La mañana del 22 de septiembre de 1991 todo un país lloró la noticia de su muerte. Amanecía ya cuando Tino Casal se disponía junto con tres amigos a subirse en el coche que los llevaría de vuelta a casa tras una noche de fiesta en una conocida discoteca madrileña. Ocupó el asiento del copiloto y, sin abrocharse el cinturón de seguridad, emprendió el viaje que acabaría con su vida a los 41 años. El exceso de velocidad quiso que aquel automóvil se estrellara contra una farola en las inmediaciones del Puente de los Franceses, sobre el río Manzanares, lo que, unido al descuido de seguridad por parte del artista, acabó con Tino como única víctima mortal de aquel funesto accidente.

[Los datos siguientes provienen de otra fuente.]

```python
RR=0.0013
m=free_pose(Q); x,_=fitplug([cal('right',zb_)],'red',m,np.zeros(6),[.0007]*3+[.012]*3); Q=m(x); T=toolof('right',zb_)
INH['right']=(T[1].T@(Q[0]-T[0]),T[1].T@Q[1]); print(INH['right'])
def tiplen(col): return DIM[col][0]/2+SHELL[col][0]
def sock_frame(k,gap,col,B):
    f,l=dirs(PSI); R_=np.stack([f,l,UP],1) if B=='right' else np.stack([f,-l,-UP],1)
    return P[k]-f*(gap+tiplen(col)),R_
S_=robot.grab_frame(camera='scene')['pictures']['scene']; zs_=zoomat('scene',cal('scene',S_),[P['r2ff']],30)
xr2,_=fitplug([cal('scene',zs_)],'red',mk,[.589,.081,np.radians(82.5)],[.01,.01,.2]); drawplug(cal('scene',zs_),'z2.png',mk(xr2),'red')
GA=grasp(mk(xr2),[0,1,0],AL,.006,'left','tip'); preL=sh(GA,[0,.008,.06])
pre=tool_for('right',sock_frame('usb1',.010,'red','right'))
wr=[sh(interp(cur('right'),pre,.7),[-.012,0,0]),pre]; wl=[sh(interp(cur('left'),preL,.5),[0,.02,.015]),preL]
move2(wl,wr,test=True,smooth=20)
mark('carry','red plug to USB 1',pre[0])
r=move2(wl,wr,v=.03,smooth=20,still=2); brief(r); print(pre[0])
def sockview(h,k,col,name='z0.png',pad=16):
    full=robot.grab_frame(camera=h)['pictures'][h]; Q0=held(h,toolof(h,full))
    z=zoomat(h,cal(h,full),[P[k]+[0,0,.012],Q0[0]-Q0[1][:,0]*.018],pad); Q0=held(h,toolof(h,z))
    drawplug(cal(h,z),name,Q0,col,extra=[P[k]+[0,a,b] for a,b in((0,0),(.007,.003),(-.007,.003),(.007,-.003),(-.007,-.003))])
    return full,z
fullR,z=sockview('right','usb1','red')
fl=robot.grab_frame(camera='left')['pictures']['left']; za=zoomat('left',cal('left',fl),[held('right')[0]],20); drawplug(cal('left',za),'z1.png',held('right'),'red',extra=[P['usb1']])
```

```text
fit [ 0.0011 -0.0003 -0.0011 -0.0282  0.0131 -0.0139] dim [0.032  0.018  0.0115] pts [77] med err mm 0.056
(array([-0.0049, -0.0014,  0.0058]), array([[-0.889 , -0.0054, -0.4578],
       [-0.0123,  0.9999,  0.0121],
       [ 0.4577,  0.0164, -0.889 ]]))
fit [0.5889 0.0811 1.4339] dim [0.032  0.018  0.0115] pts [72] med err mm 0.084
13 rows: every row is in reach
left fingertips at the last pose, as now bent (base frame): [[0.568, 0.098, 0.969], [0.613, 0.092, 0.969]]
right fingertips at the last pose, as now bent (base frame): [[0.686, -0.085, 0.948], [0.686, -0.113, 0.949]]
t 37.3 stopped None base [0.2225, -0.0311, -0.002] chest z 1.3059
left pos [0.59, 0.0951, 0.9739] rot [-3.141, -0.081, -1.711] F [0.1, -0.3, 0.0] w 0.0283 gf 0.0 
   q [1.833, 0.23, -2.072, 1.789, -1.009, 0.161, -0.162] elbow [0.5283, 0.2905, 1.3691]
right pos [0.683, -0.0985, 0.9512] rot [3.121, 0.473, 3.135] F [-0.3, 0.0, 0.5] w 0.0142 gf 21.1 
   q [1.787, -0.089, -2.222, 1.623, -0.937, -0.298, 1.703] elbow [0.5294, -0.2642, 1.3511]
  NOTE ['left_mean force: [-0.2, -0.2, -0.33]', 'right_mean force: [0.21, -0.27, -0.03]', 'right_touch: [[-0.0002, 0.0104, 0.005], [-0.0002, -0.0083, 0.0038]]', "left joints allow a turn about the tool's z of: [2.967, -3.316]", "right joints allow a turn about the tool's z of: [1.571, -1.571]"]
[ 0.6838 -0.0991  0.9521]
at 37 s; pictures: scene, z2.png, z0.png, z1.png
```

Aquel día murió la leyenda y nació el mito de un asturiano que desde niño mostraba ser merecedor de lo que ya en la cima de su carrera se le llegó a considerar: el David Bowie español. «Desde muy pronto pinté los pechos de Sara Montiel, mientras los demás niños daban patadas a un balón», confesó quien fiel a la estética «kitsch» y rompedor de esquemas llenaba las pistas de «Eloíses» que se multiplicaban a la par que escalaba puestos en las listas de éxitos, convirtiéndose en todo un icono de la movida madrileña.
Título que se ganó ya pasados los años 70, al volver de Londres, adonde se marchó unos años antes decidido a empaparse del que fue su ídolo, Bowie, precursor de lo que se llamó el «glam rock». Tino supo impregnarse de las vanguardias estéticas londinenses y, con extravagantes vestimentas coloridas, rostro maquillado y cabello cardado, regresó a España abanderando la «contra imagen» del «macho-rock» imperante entonces y dando un uso masculino y provocativo a elementos de la indumentaria tradicional femenina.